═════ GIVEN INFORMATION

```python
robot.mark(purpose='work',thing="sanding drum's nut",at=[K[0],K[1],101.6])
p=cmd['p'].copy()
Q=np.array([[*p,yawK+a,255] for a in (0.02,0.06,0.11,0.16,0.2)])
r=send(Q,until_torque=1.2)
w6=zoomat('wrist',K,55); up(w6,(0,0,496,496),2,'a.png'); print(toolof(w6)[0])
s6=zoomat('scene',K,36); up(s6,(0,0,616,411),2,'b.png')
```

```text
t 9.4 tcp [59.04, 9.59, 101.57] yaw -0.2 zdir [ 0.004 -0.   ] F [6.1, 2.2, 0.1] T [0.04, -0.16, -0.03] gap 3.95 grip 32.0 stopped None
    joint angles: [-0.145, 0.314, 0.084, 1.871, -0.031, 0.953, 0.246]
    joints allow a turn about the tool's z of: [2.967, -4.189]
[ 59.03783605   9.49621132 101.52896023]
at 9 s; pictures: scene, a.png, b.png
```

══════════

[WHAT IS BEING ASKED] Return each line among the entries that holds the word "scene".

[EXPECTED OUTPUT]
s6=zoomat('scene',K,36); up(s6,(0,0,616,411),2,'b.png')
at 9 s; pictures: scene, a.png, b.png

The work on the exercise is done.